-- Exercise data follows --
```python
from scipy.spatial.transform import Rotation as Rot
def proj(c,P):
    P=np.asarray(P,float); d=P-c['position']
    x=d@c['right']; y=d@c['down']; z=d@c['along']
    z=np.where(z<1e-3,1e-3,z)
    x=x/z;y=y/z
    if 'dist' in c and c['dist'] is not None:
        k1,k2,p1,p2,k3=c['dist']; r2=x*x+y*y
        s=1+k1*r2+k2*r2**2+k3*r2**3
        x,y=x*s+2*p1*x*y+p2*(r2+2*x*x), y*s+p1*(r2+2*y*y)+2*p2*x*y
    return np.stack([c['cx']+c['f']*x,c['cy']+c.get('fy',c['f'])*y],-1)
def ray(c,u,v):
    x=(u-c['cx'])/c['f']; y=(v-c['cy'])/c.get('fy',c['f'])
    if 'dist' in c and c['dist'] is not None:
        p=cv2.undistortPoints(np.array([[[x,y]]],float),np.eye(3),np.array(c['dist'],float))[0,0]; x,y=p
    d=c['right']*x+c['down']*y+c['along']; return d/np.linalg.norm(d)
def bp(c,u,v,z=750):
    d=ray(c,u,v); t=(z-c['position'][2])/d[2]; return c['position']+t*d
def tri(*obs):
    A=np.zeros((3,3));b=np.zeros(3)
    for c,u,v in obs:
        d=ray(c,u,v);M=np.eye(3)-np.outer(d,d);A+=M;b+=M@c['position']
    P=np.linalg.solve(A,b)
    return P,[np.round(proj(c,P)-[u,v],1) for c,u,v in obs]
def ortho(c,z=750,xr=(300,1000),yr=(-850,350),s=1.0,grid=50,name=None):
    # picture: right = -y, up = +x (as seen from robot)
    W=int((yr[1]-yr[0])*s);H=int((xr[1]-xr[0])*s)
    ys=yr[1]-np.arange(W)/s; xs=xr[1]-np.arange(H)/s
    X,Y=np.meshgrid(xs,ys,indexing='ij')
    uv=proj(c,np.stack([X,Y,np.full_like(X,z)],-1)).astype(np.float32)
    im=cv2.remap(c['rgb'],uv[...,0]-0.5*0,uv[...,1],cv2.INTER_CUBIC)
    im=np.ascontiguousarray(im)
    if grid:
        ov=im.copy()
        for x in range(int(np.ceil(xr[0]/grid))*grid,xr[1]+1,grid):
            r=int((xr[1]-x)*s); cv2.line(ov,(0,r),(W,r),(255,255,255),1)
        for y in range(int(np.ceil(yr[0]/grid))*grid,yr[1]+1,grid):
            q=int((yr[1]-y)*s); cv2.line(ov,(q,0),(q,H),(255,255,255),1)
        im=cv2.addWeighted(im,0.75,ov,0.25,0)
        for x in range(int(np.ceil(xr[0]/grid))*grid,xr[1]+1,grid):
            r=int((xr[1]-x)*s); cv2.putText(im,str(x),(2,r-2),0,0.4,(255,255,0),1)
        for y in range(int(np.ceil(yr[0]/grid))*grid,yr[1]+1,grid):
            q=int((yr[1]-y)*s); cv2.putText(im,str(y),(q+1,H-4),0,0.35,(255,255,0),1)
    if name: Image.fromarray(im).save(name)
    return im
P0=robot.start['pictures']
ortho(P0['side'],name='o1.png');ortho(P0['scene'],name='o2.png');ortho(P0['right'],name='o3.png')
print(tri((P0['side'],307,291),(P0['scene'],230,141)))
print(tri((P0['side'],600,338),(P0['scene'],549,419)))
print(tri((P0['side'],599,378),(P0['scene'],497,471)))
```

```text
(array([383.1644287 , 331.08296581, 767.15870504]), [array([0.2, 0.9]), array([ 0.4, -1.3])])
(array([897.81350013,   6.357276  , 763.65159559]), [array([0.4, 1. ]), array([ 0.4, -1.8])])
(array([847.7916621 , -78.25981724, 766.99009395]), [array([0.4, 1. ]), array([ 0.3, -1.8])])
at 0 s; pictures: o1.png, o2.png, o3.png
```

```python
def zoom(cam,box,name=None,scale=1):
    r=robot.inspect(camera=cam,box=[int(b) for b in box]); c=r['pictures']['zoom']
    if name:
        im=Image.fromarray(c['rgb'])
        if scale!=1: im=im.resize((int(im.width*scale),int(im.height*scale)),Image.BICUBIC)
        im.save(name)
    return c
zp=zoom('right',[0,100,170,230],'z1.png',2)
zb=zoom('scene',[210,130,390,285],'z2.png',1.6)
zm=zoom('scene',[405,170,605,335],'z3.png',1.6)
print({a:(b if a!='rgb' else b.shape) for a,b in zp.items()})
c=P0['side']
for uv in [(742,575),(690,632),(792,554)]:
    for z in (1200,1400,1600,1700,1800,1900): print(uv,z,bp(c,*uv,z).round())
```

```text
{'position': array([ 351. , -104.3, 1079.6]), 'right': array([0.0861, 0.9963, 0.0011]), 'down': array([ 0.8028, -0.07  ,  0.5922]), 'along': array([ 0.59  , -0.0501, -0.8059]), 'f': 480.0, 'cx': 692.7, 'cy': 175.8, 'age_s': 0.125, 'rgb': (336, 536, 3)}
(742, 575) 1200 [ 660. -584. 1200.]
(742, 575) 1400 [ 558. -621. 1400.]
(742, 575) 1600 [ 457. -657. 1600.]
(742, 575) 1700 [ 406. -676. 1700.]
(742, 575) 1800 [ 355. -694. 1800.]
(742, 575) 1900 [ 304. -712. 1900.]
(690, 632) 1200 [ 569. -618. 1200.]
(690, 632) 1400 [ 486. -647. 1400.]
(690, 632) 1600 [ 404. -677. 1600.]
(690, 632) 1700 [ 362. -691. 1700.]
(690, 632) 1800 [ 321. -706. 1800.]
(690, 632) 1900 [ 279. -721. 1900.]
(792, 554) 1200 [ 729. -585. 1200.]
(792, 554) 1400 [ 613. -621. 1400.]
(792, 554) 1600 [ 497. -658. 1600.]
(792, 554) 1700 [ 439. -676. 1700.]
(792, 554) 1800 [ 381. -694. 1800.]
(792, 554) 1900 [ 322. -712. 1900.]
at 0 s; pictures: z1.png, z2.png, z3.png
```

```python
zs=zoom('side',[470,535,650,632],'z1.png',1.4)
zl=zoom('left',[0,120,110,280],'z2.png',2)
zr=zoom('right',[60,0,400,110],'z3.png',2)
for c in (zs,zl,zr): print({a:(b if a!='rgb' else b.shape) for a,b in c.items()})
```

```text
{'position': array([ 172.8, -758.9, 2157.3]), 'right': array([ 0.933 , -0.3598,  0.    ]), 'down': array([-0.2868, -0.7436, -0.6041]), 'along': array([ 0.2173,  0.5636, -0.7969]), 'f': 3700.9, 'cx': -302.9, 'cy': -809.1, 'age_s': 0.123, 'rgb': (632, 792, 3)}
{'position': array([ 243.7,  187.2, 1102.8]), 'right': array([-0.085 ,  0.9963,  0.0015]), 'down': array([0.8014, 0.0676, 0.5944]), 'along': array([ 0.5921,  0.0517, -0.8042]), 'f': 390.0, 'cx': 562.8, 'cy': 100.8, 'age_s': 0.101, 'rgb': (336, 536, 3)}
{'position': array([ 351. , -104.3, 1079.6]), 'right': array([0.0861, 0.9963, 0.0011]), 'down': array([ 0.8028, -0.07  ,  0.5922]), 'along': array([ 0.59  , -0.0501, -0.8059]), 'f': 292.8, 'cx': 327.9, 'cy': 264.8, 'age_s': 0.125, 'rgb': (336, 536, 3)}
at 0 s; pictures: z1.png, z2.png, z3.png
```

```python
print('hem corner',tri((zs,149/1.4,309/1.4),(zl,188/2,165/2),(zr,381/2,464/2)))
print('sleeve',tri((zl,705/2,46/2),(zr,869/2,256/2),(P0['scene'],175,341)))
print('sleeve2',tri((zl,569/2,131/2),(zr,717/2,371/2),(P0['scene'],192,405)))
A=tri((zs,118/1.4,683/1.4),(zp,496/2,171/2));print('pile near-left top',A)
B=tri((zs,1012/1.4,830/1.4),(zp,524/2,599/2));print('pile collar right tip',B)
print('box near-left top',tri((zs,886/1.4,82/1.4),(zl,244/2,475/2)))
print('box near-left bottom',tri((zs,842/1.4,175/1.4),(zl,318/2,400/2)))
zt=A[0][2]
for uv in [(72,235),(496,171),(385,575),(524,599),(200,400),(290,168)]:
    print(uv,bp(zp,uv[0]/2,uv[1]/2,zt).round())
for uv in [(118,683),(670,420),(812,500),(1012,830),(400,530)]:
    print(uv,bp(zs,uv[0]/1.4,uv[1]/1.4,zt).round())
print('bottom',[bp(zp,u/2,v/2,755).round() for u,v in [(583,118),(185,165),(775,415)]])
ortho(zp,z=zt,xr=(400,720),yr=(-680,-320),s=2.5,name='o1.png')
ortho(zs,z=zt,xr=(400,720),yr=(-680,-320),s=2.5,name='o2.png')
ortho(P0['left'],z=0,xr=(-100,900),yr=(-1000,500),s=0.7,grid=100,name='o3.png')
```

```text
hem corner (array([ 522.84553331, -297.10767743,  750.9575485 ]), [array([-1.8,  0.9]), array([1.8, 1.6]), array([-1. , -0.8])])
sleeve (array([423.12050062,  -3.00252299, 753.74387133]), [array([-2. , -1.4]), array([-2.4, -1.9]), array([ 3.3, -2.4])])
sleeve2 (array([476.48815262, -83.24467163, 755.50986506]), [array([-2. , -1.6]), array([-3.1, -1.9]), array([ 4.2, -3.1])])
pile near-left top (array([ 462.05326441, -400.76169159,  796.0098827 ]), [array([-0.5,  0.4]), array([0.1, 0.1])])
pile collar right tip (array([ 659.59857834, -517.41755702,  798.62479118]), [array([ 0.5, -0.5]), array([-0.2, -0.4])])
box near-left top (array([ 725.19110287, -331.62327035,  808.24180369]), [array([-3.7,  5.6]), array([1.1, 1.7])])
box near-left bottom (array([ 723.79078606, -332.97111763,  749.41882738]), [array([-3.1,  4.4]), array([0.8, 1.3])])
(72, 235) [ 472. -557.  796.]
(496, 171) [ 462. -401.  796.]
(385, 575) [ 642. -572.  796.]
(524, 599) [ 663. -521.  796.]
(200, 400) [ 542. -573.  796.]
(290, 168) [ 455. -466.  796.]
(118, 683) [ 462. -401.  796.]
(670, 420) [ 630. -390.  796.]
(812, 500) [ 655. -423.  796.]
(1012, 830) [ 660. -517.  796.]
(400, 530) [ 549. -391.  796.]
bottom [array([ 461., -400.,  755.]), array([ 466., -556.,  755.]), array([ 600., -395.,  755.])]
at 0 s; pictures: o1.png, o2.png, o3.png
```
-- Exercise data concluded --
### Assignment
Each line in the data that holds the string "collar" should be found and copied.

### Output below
B=tri((zs,1012/1.4,830/1.4),(zp,524/2,599/2));print('pile collar right tip',B)
pile collar right tip (array([ 659.59857834, -517.41755702,  798.62479118]), [array([ 0.5, -0.5]), array([-0.2, -0.4])])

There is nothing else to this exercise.